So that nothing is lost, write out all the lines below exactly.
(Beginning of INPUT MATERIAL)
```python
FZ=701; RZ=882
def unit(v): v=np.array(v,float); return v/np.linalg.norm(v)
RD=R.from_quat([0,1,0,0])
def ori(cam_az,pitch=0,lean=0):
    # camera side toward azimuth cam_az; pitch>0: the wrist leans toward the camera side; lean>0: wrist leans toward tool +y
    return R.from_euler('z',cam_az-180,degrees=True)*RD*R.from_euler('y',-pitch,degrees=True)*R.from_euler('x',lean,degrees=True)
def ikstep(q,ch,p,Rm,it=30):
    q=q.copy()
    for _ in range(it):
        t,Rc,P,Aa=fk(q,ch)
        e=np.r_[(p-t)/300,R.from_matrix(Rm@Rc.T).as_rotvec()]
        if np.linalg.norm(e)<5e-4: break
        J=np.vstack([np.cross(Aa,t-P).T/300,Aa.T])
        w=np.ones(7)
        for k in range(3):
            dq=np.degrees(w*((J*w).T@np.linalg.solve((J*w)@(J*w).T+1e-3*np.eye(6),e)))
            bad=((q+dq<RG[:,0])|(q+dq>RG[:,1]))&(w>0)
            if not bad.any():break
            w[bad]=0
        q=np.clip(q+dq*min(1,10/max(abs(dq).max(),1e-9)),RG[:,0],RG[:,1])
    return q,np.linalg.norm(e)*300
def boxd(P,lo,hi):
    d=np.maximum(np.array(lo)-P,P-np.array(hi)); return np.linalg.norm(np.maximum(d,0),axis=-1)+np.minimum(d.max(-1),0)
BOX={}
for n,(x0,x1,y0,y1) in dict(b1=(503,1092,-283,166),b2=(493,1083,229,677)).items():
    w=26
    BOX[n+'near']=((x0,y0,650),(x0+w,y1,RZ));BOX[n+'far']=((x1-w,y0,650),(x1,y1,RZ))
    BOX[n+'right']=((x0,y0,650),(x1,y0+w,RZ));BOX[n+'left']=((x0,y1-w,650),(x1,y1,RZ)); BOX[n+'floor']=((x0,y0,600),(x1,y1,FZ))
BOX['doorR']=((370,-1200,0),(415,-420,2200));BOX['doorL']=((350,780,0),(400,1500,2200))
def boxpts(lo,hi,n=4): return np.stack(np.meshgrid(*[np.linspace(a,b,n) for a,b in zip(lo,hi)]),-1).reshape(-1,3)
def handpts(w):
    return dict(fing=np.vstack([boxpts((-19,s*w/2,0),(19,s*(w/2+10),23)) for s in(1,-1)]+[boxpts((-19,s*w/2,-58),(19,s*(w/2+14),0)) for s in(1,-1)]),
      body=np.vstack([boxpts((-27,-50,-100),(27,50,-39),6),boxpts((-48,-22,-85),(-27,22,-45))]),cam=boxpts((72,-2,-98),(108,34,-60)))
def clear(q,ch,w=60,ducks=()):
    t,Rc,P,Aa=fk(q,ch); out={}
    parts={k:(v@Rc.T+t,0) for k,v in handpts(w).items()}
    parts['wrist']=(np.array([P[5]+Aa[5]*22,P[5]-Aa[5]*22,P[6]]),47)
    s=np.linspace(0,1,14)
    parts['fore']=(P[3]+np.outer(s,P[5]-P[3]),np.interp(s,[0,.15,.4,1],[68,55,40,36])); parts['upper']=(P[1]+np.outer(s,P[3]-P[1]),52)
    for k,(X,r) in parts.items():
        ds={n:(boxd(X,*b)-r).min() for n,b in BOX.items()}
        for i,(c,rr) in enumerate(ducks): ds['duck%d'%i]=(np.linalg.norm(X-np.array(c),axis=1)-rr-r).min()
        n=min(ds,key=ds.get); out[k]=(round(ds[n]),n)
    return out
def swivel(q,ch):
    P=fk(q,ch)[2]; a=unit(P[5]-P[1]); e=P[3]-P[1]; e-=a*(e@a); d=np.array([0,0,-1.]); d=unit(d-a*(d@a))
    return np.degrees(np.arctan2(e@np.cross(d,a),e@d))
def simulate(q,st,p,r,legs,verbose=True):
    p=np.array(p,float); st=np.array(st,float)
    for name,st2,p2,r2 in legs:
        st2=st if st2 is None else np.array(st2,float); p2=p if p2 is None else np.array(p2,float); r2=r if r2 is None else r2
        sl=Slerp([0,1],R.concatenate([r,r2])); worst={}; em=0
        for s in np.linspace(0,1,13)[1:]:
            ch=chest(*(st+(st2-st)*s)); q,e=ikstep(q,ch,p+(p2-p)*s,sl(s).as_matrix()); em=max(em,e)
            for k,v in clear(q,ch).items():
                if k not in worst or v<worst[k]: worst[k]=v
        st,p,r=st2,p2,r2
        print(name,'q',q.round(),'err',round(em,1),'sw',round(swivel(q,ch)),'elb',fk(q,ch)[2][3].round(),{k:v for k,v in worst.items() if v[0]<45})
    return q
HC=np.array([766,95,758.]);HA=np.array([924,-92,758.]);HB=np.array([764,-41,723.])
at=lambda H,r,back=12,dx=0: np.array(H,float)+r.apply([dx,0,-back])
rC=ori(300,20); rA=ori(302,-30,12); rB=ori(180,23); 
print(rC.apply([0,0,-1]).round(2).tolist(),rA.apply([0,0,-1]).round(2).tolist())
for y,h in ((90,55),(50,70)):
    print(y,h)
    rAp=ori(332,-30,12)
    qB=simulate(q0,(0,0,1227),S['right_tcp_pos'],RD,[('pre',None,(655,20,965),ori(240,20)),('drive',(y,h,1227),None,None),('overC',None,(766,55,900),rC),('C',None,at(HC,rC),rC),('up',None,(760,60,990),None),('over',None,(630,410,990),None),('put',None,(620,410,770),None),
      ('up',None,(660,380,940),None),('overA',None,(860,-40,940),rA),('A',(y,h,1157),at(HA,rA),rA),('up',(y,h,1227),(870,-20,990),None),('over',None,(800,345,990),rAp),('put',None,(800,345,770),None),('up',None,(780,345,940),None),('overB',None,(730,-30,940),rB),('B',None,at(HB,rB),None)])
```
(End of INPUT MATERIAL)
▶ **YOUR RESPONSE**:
```python
FZ=701; RZ=882
def unit(v): v=np.array(v,float); return v/np.linalg.norm(v)
RD=R.from_quat([0,1,0,0])
def ori(cam_az,pitch=0,lean=0):
    # camera side toward azimuth cam_az; pitch>0: the wrist leans toward the camera side; lean>0: wrist leans toward tool +y
    return R.from_euler('z',cam_az-180,degrees=True)*RD*R.from_euler('y',-pitch,degrees=True)*R.from_euler('x',lean,degrees=True)
def ikstep(q,ch,p,Rm,it=30):
    q=q.copy()
    for _ in range(it):
        t,Rc,P,Aa=fk(q,ch)
        e=np.r_[(p-t)/300,R.from_matrix(Rm@Rc.T).as_rotvec()]
        if np.linalg.norm(e)<5e-4: break
        J=np.vstack([np.cross(Aa,t-P).T/300,Aa.T])
        w=np.ones(7)
        for k in range(3):
            dq=np.degrees(w*((J*w).T@np.linalg.solve((J*w)@(J*w).T+1e-3*np.eye(6),e)))
            bad=((q+dq<RG[:,0])|(q+dq>RG[:,1]))&(w>0)
            if not bad.any():break
            w[bad]=0
        q=np.clip(q+dq*min(1,10/max(abs(dq).max(),1e-9)),RG[:,0],RG[:,1])
    return q,np.linalg.norm(e)*300
def boxd(P,lo,hi):
    d=np.maximum(np.array(lo)-P,P-np.array(hi)); return np.linalg.norm(np.maximum(d,0),axis=-1)+np.minimum(d.max(-1),0)
BOX={}
for n,(x0,x1,y0,y1) in dict(b1=(503,1092,-283,166),b2=(493,1083,229,677)).items():
    w=26
    BOX[n+'near']=((x0,y0,650),(x0+w,y1,RZ));BOX[n+'far']=((x1-w,y0,650),(x1,y1,RZ))
    BOX[n+'right']=((x0,y0,650),(x1,y0+w,RZ));BOX[n+'left']=((x0,y1-w,650),(x1,y1,RZ)); BOX[n+'floor']=((x0,y0,600),(x1,y1,FZ))
BOX['doorR']=((370,-1200,0),(415,-420,2200));BOX['doorL']=((350,780,0),(400,1500,2200))
def boxpts(lo,hi,n=4): return np.stack(np.meshgrid(*[np.linspace(a,b,n) for a,b in zip(lo,hi)]),-1).reshape(-1,3)
def handpts(w):
    return dict(fing=np.vstack([boxpts((-19,s*w/2,0),(19,s*(w/2+10),23)) for s in(1,-1)]+[boxpts((-19,s*w/2,-58),(19,s*(w/2+14),0)) for s in(1,-1)]),
      body=np.vstack([boxpts((-27,-50,-100),(27,50,-39),6),boxpts((-48,-22,-85),(-27,22,-45))]),cam=boxpts((72,-2,-98),(108,34,-60)))
def clear(q,ch,w=60,ducks=()):
    t,Rc,P,Aa=fk(q,ch); out={}
    parts={k:(v@Rc.T+t,0) for k,v in handpts(w).items()}
    parts['wrist']=(np.array([P[5]+Aa[5]*22,P[5]-Aa[5]*22,P[6]]),47)
    s=np.linspace(0,1,14)
    parts['fore']=(P[3]+np.outer(s,P[5]-P[3]),np.interp(s,[0,.15,.4,1],[68,55,40,36])); parts['upper']=(P[1]+np.outer(s,P[3]-P[1]),52)
    for k,(X,r) in parts.items():
        ds={n:(boxd(X,*b)-r).min() for n,b in BOX.items()}
        for i,(c,rr) in enumerate(ducks): ds['duck%d'%i]=(np.linalg.norm(X-np.array(c),axis=1)-rr-r).min()
        n=min(ds,key=ds.get); out[k]=(round(ds[n]),n)
    return out
def swivel(q,ch):
    P=fk(q,ch)[2]; a=unit(P[5]-P[1]); e=P[3]-P[1]; e-=a*(e@a); d=np.array([0,0,-1.]); d=unit(d-a*(d@a))
    return np.degrees(np.arctan2(e@np.cross(d,a),e@d))
def simulate(q,st,p,r,legs,verbose=True):
    p=np.array(p,float); st=np.array(st,float)
    for name,st2,p2,r2 in legs:
        st2=st if st2 is None else np.array(st2,float); p2=p if p2 is None else np.array(p2,float); r2=r if r2 is None else r2
        sl=Slerp([0,1],R.concatenate([r,r2])); worst={}; em=0
        for s in np.linspace(0,1,13)[1:]:
            ch=chest(*(st+(st2-st)*s)); q,e=ikstep(q,ch,p+(p2-p)*s,sl(s).as_matrix()); em=max(em,e)
            for k,v in clear(q,ch).items():
                if k not in worst or v<worst[k]: worst[k]=v
        st,p,r=st2,p2,r2
        print(name,'q',q.round(),'err',round(em,1),'sw',round(swivel(q,ch)),'elb',fk(q,ch)[2][3].round(),{k:v for k,v in worst.items() if v[0]<45})
    return q
HC=np.array([766,95,758.]);HA=np.array([924,-92,758.]);HB=np.array([764,-41,723.])
at=lambda H,r,back=12,dx=0: np.array(H,float)+r.apply([dx,0,-back])
rC=ori(300,20); rA=ori(302,-30,12); rB=ori(180,23); 
print(rC.apply([0,0,-1]).round(2).tolist(),rA.apply([0,0,-1]).round(2).tolist())
for y,h in ((90,55),(50,70)):
    print(y,h)
    rAp=ori(332,-30,12)
    qB=simulate(q0,(0,0,1227),S['right_tcp_pos'],RD,[('pre',None,(655,20,965),ori(240,20)),('drive',(y,h,1227),None,None),('overC',None,(766,55,900),rC),('C',None,at(HC,rC),rC),('up',None,(760,60,990),None),('over',None,(630,410,990),None),('put',None,(620,410,770),None),
      ('up',None,(660,380,940),None),('overA',None,(860,-40,940),rA),('A',(y,h,1157),at(HA,rA),rA),('up',(y,h,1227),(870,-20,990),None),('over',None,(800,345,990),rAp),('put',None,(800,345,770),None),('up',None,(780,345,940),None),('overB',None,(730,-30,940),rB),('B',None,at(HB,rB),None)])
```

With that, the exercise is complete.